Вопрос официального/неофициального возникал снова и снова. В Москве было ясно, как на самом деле обстоят дела с неофициальными художниками, но на Западе вдруг оказывалось, что люди, которые раньше плевали на них, теперь за ними ухаживают. Иногда это их забавляло, но в большинстве случаев приводило в замешательство, и они вели себя не слишком любезно. Георгий Пузенков, претендовавший, по всей видимости, на пост председателя Союза художников, был добродушным человеком, не выдающимся, но и не самым плохим живописцем, который со студенческих лет стремился занять место в официальных структурах – не потому, что верил в идеалы коммунизма, а потому, что ему нравилось хорошо жить. Ему ужасно не повезло с эпохой: к тому времени, когда он начал подниматься по иерархической лестнице, наступила гласность, и официальные художники превратились в persona non grata за пределами своего ограниченного круга. В нашу первую встречу он рассказывал том, как его годами притесняли – несмотря на начальственный статус в союзе, – с большим чувством, чем Дима Пригов. Как-то в апреле я попал в Лондоне на вечеринку, где были Сергей Волков, Свен Гундлах, Ира Нахова, Африка и Пузенков. Я разговаривал с Волковым и Африкой, когда к нам присоединился Пузенков.

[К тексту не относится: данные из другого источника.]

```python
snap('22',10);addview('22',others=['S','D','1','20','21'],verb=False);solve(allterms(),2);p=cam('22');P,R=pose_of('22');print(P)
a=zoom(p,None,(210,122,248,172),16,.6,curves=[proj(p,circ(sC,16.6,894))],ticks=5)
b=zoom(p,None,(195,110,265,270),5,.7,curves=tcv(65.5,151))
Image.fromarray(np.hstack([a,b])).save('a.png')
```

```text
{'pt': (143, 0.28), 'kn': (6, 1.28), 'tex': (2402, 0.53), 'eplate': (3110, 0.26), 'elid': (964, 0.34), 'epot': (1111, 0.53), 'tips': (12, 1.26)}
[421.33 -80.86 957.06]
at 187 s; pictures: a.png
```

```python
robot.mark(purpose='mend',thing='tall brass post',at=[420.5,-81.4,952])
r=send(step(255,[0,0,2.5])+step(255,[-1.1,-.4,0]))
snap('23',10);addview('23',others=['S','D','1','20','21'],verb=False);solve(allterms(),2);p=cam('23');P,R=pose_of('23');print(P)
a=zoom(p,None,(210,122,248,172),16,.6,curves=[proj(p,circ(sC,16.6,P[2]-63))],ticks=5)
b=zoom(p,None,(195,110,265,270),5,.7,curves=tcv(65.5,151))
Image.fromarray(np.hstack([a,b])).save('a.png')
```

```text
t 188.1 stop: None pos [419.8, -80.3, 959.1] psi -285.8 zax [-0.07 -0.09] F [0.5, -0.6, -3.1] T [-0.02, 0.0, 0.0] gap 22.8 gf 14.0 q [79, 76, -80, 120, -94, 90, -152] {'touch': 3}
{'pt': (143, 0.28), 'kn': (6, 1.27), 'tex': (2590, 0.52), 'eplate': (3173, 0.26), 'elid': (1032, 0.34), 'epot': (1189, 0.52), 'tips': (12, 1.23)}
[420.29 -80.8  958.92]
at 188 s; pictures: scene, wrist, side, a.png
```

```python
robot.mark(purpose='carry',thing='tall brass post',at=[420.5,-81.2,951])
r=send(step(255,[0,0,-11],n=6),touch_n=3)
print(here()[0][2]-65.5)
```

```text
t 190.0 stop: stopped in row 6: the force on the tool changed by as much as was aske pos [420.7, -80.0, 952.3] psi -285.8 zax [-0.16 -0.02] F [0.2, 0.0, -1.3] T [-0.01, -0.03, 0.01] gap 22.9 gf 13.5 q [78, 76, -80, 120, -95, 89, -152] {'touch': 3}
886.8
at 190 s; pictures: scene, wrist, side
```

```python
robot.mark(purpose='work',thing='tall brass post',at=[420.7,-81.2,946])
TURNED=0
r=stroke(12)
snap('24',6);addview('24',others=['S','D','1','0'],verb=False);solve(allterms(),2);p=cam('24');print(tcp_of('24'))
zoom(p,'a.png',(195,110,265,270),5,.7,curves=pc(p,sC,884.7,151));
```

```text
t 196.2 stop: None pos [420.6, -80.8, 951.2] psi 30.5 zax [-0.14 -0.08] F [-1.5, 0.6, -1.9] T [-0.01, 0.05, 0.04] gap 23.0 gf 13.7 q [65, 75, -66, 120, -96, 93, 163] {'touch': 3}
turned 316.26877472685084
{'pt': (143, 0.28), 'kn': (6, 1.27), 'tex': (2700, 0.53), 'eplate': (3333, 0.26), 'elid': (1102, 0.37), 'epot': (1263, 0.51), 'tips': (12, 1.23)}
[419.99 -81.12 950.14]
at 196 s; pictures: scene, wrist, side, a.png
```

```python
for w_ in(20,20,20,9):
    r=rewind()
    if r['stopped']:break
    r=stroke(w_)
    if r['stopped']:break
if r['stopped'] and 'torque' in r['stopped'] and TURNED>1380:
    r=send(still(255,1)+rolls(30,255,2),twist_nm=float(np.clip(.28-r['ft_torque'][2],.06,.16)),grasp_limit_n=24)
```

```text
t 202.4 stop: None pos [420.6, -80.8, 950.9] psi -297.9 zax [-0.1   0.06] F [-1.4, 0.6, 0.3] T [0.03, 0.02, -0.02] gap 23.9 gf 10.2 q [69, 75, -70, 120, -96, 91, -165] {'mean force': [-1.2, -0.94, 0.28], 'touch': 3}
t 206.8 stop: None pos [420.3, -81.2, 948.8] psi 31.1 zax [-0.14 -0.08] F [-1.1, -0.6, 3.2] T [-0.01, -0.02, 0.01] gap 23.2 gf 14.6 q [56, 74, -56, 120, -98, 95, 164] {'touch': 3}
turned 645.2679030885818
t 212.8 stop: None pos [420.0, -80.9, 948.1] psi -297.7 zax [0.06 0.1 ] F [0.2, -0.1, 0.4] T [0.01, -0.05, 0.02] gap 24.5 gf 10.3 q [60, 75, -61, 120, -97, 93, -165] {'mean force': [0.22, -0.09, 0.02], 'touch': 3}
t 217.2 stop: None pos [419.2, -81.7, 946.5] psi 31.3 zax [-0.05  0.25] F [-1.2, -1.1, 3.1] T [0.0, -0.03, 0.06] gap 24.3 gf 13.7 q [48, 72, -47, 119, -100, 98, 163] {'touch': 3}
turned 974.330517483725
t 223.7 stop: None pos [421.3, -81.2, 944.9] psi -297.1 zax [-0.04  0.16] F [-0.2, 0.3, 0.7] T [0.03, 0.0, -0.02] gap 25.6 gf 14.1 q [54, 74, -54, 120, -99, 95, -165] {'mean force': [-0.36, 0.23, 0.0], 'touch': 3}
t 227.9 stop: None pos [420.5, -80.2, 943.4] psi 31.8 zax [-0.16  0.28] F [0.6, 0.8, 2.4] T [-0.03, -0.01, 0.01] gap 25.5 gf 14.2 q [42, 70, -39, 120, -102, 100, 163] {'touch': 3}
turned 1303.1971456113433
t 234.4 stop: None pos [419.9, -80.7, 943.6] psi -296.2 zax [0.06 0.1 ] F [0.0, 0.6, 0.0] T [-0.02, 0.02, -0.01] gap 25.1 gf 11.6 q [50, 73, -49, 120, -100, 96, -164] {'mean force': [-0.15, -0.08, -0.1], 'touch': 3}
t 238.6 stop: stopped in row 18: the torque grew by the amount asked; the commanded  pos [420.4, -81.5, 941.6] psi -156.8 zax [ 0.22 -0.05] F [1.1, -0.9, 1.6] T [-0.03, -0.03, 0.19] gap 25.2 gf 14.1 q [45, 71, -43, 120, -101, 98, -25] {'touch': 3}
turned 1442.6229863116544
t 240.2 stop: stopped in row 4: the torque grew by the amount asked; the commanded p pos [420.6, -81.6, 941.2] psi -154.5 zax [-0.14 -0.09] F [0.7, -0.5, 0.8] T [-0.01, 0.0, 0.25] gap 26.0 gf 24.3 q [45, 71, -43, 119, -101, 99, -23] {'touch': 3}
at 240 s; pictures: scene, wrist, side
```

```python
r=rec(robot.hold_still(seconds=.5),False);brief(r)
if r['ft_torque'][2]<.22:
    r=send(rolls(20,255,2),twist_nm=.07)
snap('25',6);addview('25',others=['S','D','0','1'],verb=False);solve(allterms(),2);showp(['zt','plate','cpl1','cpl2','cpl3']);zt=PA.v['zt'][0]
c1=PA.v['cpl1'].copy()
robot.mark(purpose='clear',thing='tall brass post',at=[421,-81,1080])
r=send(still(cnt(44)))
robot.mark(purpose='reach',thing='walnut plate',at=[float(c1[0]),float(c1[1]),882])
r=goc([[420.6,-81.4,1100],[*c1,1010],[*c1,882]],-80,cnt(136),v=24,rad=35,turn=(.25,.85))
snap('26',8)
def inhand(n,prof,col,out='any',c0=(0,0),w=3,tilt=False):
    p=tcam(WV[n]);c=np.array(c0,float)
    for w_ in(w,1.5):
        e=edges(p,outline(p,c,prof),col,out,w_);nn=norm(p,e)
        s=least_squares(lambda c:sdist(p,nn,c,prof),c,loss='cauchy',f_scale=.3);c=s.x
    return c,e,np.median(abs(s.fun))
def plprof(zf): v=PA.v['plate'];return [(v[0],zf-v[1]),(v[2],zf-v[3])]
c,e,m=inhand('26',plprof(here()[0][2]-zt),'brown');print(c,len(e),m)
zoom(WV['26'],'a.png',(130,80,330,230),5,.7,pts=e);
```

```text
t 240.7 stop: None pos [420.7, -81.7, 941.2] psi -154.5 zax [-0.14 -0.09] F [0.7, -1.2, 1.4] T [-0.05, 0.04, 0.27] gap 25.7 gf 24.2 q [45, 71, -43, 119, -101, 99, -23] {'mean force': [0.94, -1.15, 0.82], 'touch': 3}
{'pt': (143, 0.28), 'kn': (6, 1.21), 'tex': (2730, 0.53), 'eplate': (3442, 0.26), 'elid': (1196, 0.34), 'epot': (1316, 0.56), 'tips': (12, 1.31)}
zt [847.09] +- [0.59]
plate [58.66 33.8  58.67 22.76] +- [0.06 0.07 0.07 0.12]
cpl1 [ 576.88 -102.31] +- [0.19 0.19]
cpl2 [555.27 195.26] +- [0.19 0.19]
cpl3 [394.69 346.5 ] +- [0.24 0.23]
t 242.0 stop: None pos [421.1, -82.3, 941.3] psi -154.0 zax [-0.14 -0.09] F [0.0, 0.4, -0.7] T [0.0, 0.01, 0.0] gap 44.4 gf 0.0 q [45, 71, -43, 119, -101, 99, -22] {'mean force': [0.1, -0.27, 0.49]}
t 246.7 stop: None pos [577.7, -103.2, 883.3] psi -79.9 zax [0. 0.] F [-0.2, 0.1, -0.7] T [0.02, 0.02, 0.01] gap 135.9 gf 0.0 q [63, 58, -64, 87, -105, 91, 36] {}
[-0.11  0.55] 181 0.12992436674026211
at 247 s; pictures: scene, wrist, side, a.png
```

Он принялся рассказывать о своих работах, потом показал фотографии со своей выставки в какой-то галерее. Африка посмотрел на них и кивнул с видом знатока: «Вы очень хорошо усвоили уроки великого мастера Сергея Волкова», – сказал он. Наступила тишина, через некоторое время Пузенков сказал: «Мы вместе работаем» – и улыбнулся Волкову.
В ответ Волков не улыбнулся. Он рассмеялся, потом нахмурился. Пузенков, похоже, очень смутился, стал как-то заикаться и принялся дотошно расспрашивать о лондонском арт-рынке.
Выставка «Москва – третий Рим» была в некотором отношении антитезой «10+10». Ее организовал Виктор Мизиано, работавший в то время в Пушкинском музее, и проходила она в помещении бывшей церкви в Риме. Список участников был тщательно продуман, отбор производился на основании глубокого знания московской художественной сцены. В выставке участвовали Андрей Филиппов, Борис Орлов, Жора Литичевский, Костя Звездочетов, Дмитрий Пригов и Андрей Ройтер, на пересечении их индивидуальных поисков возникали новые смыслы, у каждого из них был свой язык, но истины, о которых они говорили, были близки. Каждый художник сделал для выставки инсталляцию. Если «10+10» была собранием работ, случайно выхваченных из Москвы, то «Москва – третий Рим» представляла исключительно работы, которые были сделаны специально для западной публики, но содержавшие множество аллюзий, доступных лишь посвященным. Самой популярной стала инсталляция Андрея Филиппова «Тайная вечеря»: на длинном столе, покрытом тяжелой красной скатертью и накрытом на двенадцать персон, черные тарелки с черными молотками вместо вилок и черными серпами вместо ножей. Смысловой зазор между тем, о чем художники знали и о чем хотели сообщить, был намеренным и выразительным, это был шаг вперед по сравнению с «ИсKunstвом», где этот зазор возникал случайно и был практически бессмысленным. Возможно, это была самая удачная выставка той зимы.
Во времена «ИсKunstва» то, что многие художники, хорошо знавшие друг друга, где-то вне Москвы живут все вместе, казалось вполне естественным – они ведь годами находились в близком общении. Теперь ситуация изменилась, и встреча стала для них одновременно и утешением, и источником напряжения. К тому времени у них уже прошло слишком много индивидуальных выставок в чужих городах, они провели слишком много времени, сидя за столами с серьезными людьми, которые медленно и громко говорили с ними на иностранных языках, видели слишком много выставок чуждого или непонятного искусства. Поэтому кутежи, в которые они ринулись в Риме, были одновременно и неким знаком принимающей стороне, и способом вновь установить близкие отношения, пересмотром кодов. Как-то раз, напившись на Капитолийском холме до невменяемости, Звездочетов и Филиппов заявили, что они сенаторы Третьего Рима, приехавшие с визитом в Первый Рим, и, в некотором смысле, так оно и было.